Here’s what happens. In 2011, the policy was to change access to what we typically call the Parent PLUS loan across the country, not just to any particular demographic — 3 to 4 percent immediate reduction in enrollment across HBCUs. Access went down. That’s evidence. At the same time, across the country, enrollment went up. I’m not saying it was targeted. I’m talking about the outcome.
So if you reduce access to those programs, you’re going to reduce access to students’ ability to go to college. And I’ll take that just a little bit further. So, how do we fill the gap?
One way is to get an endowed scholarship. The wealth of a university is based on the endowment to some degree. If you take the HBCU endowments, and you add them all up — all of ’em — you will have less of an endowment than if you added up Brown University.
Now this is not a criticism. I’m happy for the students at Brown University. I’m just trying to tell you the difference in the wealth that makes the impact far greater for a portion of society.
A lot of HBCUs, including yours, are in states where Republicans hold the purse strings. I’m curious how you navigate that.

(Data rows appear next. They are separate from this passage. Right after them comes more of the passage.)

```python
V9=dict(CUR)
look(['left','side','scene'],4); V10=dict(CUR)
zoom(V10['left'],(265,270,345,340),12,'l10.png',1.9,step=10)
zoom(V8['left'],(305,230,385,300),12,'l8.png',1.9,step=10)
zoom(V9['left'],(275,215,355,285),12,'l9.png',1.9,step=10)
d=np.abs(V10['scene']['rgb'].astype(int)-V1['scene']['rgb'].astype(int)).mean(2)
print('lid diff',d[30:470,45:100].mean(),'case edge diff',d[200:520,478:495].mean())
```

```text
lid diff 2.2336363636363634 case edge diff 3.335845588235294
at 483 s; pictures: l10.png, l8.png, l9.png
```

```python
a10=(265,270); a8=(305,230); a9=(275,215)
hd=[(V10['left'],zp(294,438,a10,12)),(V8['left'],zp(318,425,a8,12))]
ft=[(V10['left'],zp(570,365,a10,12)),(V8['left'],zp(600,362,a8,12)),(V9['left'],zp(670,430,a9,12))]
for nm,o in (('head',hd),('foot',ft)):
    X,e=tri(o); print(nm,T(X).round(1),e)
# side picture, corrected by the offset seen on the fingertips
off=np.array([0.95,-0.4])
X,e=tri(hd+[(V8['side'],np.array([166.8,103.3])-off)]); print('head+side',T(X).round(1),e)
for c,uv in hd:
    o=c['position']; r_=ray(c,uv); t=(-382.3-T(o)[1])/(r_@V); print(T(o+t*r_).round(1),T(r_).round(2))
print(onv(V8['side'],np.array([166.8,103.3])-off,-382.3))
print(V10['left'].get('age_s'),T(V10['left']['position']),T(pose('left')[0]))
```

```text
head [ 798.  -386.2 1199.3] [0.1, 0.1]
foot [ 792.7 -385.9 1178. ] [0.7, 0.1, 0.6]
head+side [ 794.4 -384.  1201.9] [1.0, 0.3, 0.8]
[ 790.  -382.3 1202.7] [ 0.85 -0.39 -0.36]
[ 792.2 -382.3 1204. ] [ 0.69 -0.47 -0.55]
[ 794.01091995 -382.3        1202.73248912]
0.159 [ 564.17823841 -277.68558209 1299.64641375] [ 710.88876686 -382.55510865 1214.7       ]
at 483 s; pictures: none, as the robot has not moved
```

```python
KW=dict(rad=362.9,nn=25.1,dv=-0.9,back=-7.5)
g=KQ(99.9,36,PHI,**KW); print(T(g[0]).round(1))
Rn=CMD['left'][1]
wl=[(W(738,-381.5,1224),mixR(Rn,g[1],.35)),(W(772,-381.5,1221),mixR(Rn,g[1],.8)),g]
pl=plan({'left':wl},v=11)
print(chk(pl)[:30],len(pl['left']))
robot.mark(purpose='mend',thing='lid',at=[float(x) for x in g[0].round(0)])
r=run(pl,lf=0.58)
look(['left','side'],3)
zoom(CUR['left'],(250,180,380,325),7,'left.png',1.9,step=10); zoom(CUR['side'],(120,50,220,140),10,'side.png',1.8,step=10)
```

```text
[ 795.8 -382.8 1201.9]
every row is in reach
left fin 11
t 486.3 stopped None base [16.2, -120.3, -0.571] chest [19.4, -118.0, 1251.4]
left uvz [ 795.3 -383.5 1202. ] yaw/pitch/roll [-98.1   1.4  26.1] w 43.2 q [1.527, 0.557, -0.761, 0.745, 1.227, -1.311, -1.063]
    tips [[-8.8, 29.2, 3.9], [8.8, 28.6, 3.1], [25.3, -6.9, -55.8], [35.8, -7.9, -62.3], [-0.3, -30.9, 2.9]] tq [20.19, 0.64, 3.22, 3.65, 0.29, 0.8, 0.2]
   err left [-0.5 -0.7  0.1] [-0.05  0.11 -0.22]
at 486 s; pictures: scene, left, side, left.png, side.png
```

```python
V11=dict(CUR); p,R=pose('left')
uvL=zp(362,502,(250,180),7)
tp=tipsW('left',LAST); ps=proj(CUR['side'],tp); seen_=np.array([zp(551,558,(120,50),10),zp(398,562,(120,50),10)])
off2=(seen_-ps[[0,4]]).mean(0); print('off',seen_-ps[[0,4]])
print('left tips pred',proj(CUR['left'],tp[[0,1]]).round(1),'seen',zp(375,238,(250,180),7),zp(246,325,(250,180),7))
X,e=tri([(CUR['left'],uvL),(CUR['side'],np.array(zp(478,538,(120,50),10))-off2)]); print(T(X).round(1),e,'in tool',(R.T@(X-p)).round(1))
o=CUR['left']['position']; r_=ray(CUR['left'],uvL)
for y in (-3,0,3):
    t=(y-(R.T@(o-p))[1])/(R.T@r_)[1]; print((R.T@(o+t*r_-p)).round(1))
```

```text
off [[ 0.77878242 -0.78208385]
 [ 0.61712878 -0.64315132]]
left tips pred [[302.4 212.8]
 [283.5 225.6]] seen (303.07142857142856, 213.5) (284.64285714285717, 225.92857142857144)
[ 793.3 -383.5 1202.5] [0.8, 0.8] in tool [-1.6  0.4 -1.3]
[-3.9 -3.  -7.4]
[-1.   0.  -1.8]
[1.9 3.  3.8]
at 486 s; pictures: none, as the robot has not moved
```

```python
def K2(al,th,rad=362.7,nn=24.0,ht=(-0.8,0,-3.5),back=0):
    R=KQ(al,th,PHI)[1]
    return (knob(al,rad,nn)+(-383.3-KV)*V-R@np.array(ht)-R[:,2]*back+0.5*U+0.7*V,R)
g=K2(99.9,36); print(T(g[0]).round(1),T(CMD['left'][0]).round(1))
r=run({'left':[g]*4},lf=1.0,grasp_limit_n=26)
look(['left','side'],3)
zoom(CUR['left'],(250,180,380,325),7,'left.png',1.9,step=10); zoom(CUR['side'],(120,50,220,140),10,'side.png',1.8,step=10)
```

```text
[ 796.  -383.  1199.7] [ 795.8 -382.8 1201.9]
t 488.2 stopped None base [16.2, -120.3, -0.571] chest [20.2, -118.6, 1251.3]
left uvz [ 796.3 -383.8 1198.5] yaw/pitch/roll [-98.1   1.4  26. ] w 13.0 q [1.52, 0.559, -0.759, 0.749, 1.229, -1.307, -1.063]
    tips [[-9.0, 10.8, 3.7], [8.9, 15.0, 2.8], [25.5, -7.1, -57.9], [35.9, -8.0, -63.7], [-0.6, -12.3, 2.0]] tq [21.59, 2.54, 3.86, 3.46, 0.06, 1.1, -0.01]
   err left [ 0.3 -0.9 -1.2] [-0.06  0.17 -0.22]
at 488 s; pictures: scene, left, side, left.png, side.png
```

Education is politically neutral. I believe that. Education should be politically neutral, and I think statesmen would see it that way.
Here is my point. We produce chemical engineers. We produce electrical engineers. We have an aviation science program. The nation is short on aviators. The plane doesn’t know if you’re Republican or Democrat. The plane just knows that a qualified person has filled that need, which has an economic impact to this state.
I take what you mean that a lot of this education stuff should be neutral, should be gender-neutral, should be race-neutral. But I often wonder if it is that way in practice. The disparities come from somewhere. I wonder how you navigate that.
I navigate that by making sure the framework of our discussions are the same: What is the economic impact of our state? Because I can have that discussion with anybody. The way you navigate this is in capability — capability, outcome, and performance. That is what I want to drill into everybody at Tuskegee University. Did the student get an internship? Did they get experience? Did they graduate?
Dr. Brown, you strike me as — I think a word I would use to describe you is very pragmatic, the way you approach things. And I think a lot of higher education institutions are trying to figure out the best approach to securing funds under this particular presidential administration. How do you think about these things and approach it?
I would suggest, the approach we ought take with this administration, any other administration, is that we are an economic engine that creates social and economic mobility for this country. And we take greater risk in doing so, and that should be recognized. That’s the approach that we take.
And I don’t think the approach is unique to Tuskegee, you know. I could say that my friends in Huntsville, Alabama, are doing the same thing, at Alabama A&M. My friends at the Morehouse School of Medicine — everybody should want the Morehouse School of Medicine to be successful. Everybody should want the Howard University School of Medicine to be a success. Everybody should want Claflin to be successful, not just South Carolinians, but everybody.
I think we live in a great country that can be greater just like any other country, but we’re a part of it. And we’re part of the greatness. And so HBCUs are a part of the greatness. And I think we need to continue to make sure everybody understands that.